By Nuala Moran

BioWorld International Correspondent

AMSTERDAM, the Netherlands - With stock markets in turmoil worldwide, there was much discussion here Monday at the European Life Sciences Conference on the likely effect of the current volatility on the development of biotechnology in Europe.

"The rise and fall of the past three months has corrected the market into reasonable numbers, except that we had a side trip to the stratosphere," Stelios Papadopolous, managing director of the investment banking division of S.G. Cowen Securities Corp., told the conference. "This is a replay of experiences we have been through before."

While it was obvious that the high numbers could not last for long, the market still is higher than last fall. "That's the essential point," he said. "To go from $5 to $50 to $15 is not so bad."

Nick Woolf, senior analyst at ABN Amro, said that despite the swings he believes the overall market is becoming more stable. "Investors are a lot more savvy about risks and reward in biotech than before." At the same time, he said, as the industry matures, the risk profile is very much improved. "There are also a lot of new, experienced management teams setting realistic expectations. This is important from a capital market standpoint."

The European sector has been hit by "dot-com" contagion, said Francois Maisonrouge, head of the European Healthcare Group at Credit Suisse First Boston. "In October last year it was impossible to get a deal done. Now people are moving into biotechnology as a proxy for the new economy. This has helped the biotech market and it has hurt the biotech market."

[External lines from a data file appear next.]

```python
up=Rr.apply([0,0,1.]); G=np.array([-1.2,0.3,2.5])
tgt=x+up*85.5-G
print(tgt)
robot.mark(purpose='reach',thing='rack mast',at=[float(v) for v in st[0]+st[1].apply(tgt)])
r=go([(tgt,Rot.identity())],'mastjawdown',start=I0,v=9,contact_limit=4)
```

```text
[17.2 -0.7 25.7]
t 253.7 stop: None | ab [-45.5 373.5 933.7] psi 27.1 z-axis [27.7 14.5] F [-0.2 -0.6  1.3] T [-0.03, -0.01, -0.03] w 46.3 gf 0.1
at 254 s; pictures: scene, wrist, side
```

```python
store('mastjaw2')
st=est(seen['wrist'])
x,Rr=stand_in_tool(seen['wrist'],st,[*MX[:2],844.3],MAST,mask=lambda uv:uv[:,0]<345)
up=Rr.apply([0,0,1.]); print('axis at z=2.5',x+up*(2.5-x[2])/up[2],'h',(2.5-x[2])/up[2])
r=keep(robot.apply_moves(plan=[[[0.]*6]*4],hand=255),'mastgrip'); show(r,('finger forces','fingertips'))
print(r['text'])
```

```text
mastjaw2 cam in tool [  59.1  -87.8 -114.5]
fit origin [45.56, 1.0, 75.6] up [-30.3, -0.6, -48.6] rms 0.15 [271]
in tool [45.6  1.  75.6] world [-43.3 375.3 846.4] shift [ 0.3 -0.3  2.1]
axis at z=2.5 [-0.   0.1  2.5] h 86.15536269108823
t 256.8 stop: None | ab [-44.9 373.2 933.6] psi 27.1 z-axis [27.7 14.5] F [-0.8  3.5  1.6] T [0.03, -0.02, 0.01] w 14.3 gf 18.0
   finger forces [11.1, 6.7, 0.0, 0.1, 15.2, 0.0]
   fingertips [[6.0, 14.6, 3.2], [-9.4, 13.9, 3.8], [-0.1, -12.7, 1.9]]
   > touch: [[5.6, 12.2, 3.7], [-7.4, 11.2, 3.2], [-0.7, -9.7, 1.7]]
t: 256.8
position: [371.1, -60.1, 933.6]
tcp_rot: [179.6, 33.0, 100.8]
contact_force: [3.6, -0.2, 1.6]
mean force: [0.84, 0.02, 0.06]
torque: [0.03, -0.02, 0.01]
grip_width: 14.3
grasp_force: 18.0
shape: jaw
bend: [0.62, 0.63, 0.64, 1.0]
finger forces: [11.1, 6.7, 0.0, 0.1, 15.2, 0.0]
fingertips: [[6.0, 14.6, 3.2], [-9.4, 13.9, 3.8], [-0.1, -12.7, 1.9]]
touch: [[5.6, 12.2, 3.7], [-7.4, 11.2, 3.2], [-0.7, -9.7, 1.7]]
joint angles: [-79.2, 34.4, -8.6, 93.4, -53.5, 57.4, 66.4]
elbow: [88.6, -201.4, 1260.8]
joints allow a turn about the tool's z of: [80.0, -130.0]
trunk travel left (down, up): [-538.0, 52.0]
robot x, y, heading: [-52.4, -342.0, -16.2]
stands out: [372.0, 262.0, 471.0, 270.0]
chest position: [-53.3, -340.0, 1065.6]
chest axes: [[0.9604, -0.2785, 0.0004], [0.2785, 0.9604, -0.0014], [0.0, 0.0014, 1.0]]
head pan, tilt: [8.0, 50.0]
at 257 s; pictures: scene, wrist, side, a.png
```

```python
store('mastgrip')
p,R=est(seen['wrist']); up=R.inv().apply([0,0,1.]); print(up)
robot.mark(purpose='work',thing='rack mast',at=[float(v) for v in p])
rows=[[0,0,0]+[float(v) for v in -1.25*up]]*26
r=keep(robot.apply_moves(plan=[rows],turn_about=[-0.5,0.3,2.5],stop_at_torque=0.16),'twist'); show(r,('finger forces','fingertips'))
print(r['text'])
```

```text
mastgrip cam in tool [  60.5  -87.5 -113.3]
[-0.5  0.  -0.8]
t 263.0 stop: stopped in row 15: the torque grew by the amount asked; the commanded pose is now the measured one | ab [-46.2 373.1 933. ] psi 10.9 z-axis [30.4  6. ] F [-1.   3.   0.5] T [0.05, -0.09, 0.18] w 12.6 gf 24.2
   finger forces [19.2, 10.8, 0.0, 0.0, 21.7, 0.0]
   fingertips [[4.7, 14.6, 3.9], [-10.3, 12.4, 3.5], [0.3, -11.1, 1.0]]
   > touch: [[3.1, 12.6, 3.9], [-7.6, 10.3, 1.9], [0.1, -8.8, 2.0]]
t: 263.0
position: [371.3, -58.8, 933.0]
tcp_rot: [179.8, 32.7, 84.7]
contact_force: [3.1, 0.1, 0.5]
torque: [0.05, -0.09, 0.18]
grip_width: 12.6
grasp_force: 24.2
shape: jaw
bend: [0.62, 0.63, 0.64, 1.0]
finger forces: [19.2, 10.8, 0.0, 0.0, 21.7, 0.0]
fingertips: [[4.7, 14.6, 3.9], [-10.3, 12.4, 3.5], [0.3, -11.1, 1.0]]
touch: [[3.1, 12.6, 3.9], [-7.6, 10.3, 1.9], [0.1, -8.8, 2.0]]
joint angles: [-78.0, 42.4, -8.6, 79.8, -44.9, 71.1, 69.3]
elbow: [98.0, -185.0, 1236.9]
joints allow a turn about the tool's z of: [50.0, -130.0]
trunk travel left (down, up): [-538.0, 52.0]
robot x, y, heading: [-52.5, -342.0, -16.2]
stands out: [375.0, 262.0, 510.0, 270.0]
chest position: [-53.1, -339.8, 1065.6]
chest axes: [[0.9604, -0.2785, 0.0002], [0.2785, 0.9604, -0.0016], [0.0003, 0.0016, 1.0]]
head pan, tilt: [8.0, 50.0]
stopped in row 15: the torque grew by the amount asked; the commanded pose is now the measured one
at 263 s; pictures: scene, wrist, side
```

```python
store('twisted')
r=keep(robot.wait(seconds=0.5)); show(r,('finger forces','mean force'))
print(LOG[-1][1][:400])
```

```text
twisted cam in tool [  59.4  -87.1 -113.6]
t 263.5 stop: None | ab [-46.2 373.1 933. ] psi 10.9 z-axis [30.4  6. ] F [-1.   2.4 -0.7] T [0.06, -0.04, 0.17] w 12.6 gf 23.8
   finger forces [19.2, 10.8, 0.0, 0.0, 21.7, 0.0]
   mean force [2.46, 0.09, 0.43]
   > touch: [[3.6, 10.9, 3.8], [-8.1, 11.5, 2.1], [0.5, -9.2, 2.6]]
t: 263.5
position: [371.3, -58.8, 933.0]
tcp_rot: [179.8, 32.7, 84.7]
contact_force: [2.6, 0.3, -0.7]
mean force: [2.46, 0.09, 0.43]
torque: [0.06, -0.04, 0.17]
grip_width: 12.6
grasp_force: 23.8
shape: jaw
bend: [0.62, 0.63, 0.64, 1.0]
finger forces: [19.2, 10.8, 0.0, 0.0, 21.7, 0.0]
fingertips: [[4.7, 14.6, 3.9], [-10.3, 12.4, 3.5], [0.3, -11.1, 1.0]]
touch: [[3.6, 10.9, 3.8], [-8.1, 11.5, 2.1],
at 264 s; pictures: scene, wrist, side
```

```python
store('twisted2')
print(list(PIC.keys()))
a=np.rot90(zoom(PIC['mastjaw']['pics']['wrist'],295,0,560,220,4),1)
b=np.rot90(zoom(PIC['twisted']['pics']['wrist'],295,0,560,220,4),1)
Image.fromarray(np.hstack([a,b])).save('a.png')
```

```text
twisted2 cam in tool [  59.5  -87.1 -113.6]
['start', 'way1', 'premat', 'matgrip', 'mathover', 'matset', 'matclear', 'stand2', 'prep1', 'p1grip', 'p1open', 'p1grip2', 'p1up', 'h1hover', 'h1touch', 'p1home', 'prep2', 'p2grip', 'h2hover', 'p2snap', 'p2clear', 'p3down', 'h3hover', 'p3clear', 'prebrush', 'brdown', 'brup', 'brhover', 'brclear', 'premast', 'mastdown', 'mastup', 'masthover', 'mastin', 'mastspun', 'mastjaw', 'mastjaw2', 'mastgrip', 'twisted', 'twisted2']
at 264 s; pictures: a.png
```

He noted that recent movements have driven the market down, with a fall of 30 percent overall in March, but that biotech overall still is up from mid-1999.

Rob Zegelaar, of the venture capital company Atlas Venture, also blamed the e-commerce stocks for the volatility that has hit biotech. "The past year was the strangest in my venture career. We saw the Internet take off and come down, causing biotech to come up and down as well."

However, Zegelaar said the fundamentals of the industry are stronger than ever, and there still is great enthusiasm for biotech stocks.

It is the "concept stocks," such as genomics, which are most prone to volatility. In many other technologies there now is a history and track record of how companies have fared, allowing investors to compare with the past. Genomics in contrast is a complicated proposition and it will be five to 10 years before investors can compare new launches with what went before.

Maisonrouge said there is a lot of liquidity looking for investments, and investors are looking to participate in biotech IPOs. "But at the moment they don't want to invest in follow-on rounds."

Despite liquidity, the fragmentation of European stock markets is continuing to hold back market development. "Companies looking for an IPO have to spend time deciding between markets," said William Powlett-Smith, life sciences partner at Ernst and Young. Nasdaq has announced plans to launch in Europe, and Powlett-Smith said it remains to be seen if it can create a truly pan-European market.

Overall, there is agreement that volatility will not go away, and biotech will have to learn to live with it. Papadopolous said investors must learn to distinguish apparent volatility from real volatility. "Friday may have seen the biggest points fall ever on Nasdaq, but it's the percentage drop that matters."

On the other hand, there is an increase in real volatility because an increasing number of investors are reacting rapidly to raw data. "Ten years ago you read about company developments in the newspaper the morning after." Now a release of information at 2 p.m. is broadcast worldwide. "Because investors react straight away before the data is assessed, there is a divergence of opinion about its significance," he said.

However, Papadopolous concluded that if it were not for volatility there would not be a biotech sector. "Companies only grow when volatility allows. Learn to live with it and go forward."